Ayant fait ainsi un long acte de contrition, l’Espagne a été « récompensée ». Le 19 octobre 2015, John Kerry est revenu à Madrid pour signer une convention bilatérale mettant un terme au différend hérité de la période franquiste : la perte à Palomares, en 1966, sur la côte valencienne, d’une bombe atomique par un avion nord-américain. La brève visite protocolaire de Baraka Obama à Madrid, a quant à elle sanctionné la fin de la mise au piquet diplomatique de l’Espagne. Mais pour que les choses soient bien claires, cette visite a été encadrée par une tournée présidentielle des popotes de différents établissements militaires nord-américains en Espagne. Rota, la première des bases nord-américaines, ouverte après l’Accord signé en 1953 par les Etats-Unis avec l’Espagne franquiste, n’avait jusqu’ici jamais reçu un chef d’Etat nord-américain. Qui plus est le président du gouvernement espagnol, récompensé par une photo, s’est fait gentiment, mais publiquement, tirer les oreilles. Il a en effet été encouragé, par son « homologue » nord-américain, à faire mieux socialement dans la bonne voie économique qu’il a choisie. L’opposition n’a pas été mieux lotie. Pedro Sanchez (PSOE), Pablo Iglesias (Podemos), Albert Rivera (Ciudadanos), ont « bénéficié » de trois minutes d’onction étatsunienne, dans une salle de réunion... de la base militaire de Torrejon de Ardoz.

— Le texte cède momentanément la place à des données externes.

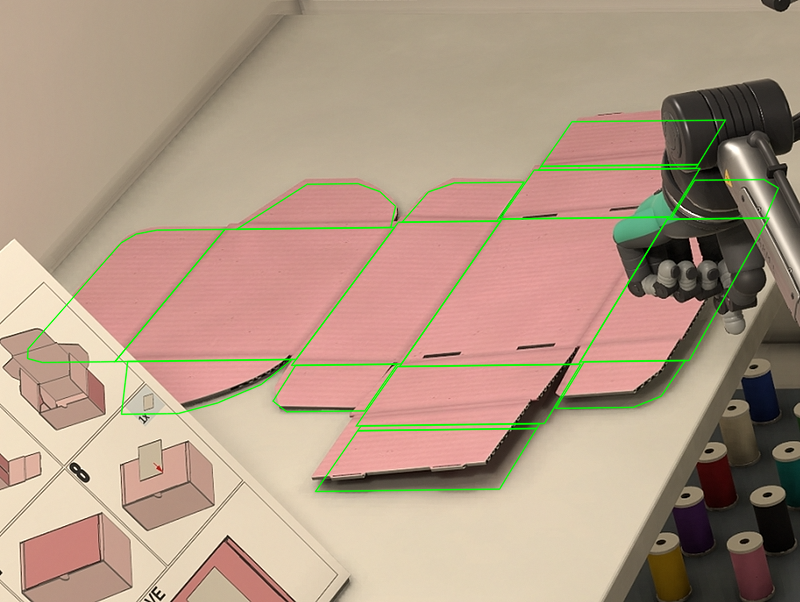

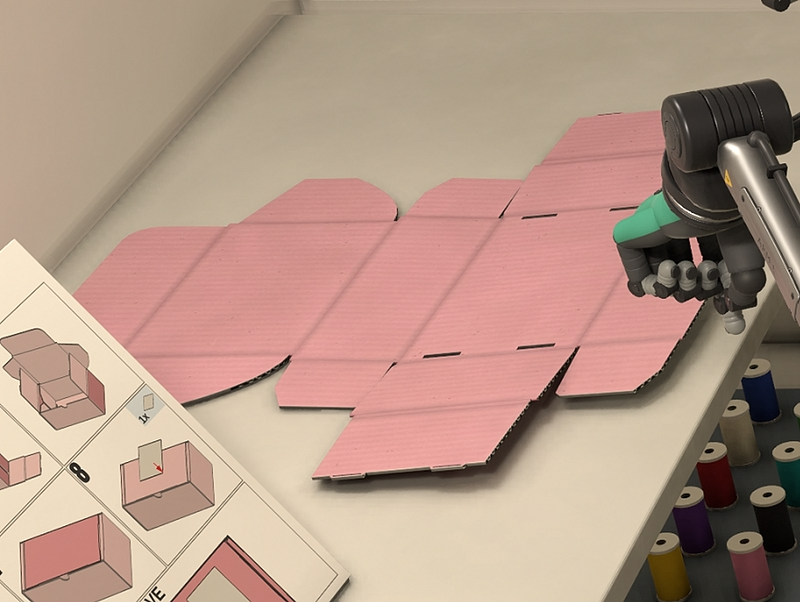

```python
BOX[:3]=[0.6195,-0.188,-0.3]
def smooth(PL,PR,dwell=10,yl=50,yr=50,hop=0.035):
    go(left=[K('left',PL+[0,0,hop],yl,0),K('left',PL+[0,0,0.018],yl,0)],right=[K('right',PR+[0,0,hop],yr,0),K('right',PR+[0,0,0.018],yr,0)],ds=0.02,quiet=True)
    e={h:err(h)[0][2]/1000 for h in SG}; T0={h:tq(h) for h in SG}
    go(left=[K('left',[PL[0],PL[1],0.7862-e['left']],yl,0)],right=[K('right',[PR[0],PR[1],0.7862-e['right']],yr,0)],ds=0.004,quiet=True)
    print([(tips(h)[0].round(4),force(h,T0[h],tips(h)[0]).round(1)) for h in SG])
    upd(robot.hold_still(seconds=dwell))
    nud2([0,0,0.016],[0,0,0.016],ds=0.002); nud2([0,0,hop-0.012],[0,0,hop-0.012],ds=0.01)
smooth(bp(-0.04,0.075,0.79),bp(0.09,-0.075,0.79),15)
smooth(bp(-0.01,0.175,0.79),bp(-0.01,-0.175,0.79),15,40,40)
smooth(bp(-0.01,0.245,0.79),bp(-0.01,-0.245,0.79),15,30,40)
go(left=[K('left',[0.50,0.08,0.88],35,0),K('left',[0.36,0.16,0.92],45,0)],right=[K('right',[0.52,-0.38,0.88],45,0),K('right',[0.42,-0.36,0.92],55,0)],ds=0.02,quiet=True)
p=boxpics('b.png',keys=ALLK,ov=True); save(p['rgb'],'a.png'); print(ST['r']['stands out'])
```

Rien d’étonnant si la visite effectuée par le président des Etats-Unis à Madrid, longtemps attendue, ait été traitée avec beaucoup de distance par la presse. « Visite express » est la définition la plus communément reprise par les quotidiens. Il est vrai que cette journée des dupes hispano-étasunienne, aura finalement acté le retour à la case fourches caudines d’une diplomatie espagnole qui en 2003 s’était pris les pieds dans le dossier irakien.

[1] La Gauche unie (PCE et alliés) a refusé tout contact avec un président dont elle conteste la politique extérieure. ERC (Gauche républicaine catalane) a regretté de ne pas avoir pu rencontrer Barak Obama.